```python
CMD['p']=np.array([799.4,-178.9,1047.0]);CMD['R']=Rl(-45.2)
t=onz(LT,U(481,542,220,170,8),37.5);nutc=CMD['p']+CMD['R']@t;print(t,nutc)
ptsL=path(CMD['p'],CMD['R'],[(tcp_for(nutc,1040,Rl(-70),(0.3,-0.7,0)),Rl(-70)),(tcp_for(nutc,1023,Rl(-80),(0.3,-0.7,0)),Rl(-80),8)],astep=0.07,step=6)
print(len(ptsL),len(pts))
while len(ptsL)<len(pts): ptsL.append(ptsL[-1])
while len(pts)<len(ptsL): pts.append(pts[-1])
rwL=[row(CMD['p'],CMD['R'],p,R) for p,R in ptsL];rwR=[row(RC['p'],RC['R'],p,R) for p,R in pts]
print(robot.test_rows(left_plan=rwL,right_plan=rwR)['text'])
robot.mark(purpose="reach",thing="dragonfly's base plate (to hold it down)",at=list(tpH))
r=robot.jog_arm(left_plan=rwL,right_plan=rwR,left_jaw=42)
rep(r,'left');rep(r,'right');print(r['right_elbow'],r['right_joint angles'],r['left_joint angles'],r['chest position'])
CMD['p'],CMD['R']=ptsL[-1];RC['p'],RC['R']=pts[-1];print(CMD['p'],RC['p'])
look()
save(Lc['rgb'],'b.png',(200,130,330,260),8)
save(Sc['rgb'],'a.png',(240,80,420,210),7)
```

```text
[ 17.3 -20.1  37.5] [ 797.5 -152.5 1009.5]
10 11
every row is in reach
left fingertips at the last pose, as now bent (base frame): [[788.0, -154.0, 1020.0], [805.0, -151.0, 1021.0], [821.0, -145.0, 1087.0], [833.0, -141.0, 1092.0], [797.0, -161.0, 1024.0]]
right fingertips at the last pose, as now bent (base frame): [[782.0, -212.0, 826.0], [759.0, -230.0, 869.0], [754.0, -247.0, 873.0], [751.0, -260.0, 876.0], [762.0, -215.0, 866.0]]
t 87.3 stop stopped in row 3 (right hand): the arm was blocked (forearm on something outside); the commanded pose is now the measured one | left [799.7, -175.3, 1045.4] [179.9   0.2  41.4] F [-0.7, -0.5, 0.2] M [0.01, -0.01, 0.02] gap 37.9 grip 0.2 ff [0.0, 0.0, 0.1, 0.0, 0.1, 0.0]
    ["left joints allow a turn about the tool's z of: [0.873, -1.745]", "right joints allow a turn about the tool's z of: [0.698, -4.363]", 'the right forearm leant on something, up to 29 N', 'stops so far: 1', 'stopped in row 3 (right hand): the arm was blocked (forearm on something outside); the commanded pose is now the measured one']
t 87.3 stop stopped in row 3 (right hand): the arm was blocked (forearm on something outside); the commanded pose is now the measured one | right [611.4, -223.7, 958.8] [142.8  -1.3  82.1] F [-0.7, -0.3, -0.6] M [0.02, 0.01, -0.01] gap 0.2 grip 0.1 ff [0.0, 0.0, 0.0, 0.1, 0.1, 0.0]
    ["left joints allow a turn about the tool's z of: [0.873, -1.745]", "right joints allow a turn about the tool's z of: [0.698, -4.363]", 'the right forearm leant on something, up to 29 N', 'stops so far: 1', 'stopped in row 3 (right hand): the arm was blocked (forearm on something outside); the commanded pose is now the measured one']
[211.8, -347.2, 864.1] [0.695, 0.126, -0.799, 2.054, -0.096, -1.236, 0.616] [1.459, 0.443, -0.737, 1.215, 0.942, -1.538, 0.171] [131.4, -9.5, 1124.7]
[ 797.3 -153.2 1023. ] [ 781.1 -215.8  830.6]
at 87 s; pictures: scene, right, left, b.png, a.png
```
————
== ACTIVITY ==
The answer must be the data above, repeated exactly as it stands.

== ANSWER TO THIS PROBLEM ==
```python
CMD['p']=np.array([799.4,-178.9,1047.0]);CMD['R']=Rl(-45.2)
t=onz(LT,U(481,542,220,170,8),37.5);nutc=CMD['p']+CMD['R']@t;print(t,nutc)
ptsL=path(CMD['p'],CMD['R'],[(tcp_for(nutc,1040,Rl(-70),(0.3,-0.7,0)),Rl(-70)),(tcp_for(nutc,1023,Rl(-80),(0.3,-0.7,0)),Rl(-80),8)],astep=0.07,step=6)
print(len(ptsL),len(pts))
while len(ptsL)<len(pts): ptsL.append(ptsL[-1])
while len(pts)<len(ptsL): pts.append(pts[-1])
rwL=[row(CMD['p'],CMD['R'],p,R) for p,R in ptsL];rwR=[row(RC['p'],RC['R'],p,R) for p,R in pts]
print(robot.test_rows(left_plan=rwL,right_plan=rwR)['text'])
robot.mark(purpose="reach",thing="dragonfly's base plate (to hold it down)",at=list(tpH))
r=robot.jog_arm(left_plan=rwL,right_plan=rwR,left_jaw=42)
rep(r,'left');rep(r,'right');print(r['right_elbow'],r['right_joint angles'],r['left_joint angles'],r['chest position'])
CMD['p'],CMD['R']=ptsL[-1];RC['p'],RC['R']=pts[-1];print(CMD['p'],RC['p'])
look()
save(Lc['rgb'],'b.png',(200,130,330,260),8)
save(Sc['rgb'],'a.png',(240,80,420,210),7)
```

```text
[ 17.3 -20.1  37.5] [ 797.5 -152.5 1009.5]
10 11
every row is in reach
left fingertips at the last pose, as now bent (base frame): [[788.0, -154.0, 1020.0], [805.0, -151.0, 1021.0], [821.0, -145.0, 1087.0], [833.0, -141.0, 1092.0], [797.0, -161.0, 1024.0]]
right fingertips at the last pose, as now bent (base frame): [[782.0, -212.0, 826.0], [759.0, -230.0, 869.0], [754.0, -247.0, 873.0], [751.0, -260.0, 876.0], [762.0, -215.0, 866.0]]
t 87.3 stop stopped in row 3 (right hand): the arm was blocked (forearm on something outside); the commanded pose is now the measured one | left [799.7, -175.3, 1045.4] [179.9   0.2  41.4] F [-0.7, -0.5, 0.2] M [0.01, -0.01, 0.02] gap 37.9 grip 0.2 ff [0.0, 0.0, 0.1, 0.0, 0.1, 0.0]
    ["left joints allow a turn about the tool's z of: [0.873, -1.745]", "right joints allow a turn about the tool's z of: [0.698, -4.363]", 'the right forearm leant on something, up to 29 N', 'stops so far: 1', 'stopped in row 3 (right hand): the arm was blocked (forearm on something outside); the commanded pose is now the measured one']
t 87.3 stop stopped in row 3 (right hand): the arm was blocked (forearm on something outside); the commanded pose is now the measured one | right [611.4, -223.7, 958.8] [142.8  -1.3  82.1] F [-0.7, -0.3, -0.6] M [0.02, 0.01, -0.01] gap 0.2 grip 0.1 ff [0.0, 0.0, 0.0, 0.1, 0.1, 0.0]
    ["left joints allow a turn about the tool's z of: [0.873, -1.745]", "right joints allow a turn about the tool's z of: [0.698, -4.363]", 'the right forearm leant on something, up to 29 N', 'stops so far: 1', 'stopped in row 3 (right hand): the arm was blocked (forearm on something outside); the commanded pose is now the measured one']
[211.8, -347.2, 864.1] [0.695, 0.126, -0.799, 2.054, -0.096, -1.236, 0.616] [1.459, 0.443, -0.737, 1.215, 0.942, -1.538, 0.171] [131.4, -9.5, 1124.7]
[ 797.3 -153.2 1023. ] [ 781.1 -215.8  830.6]
at 87 s; pictures: scene, right, left, b.png, a.png
```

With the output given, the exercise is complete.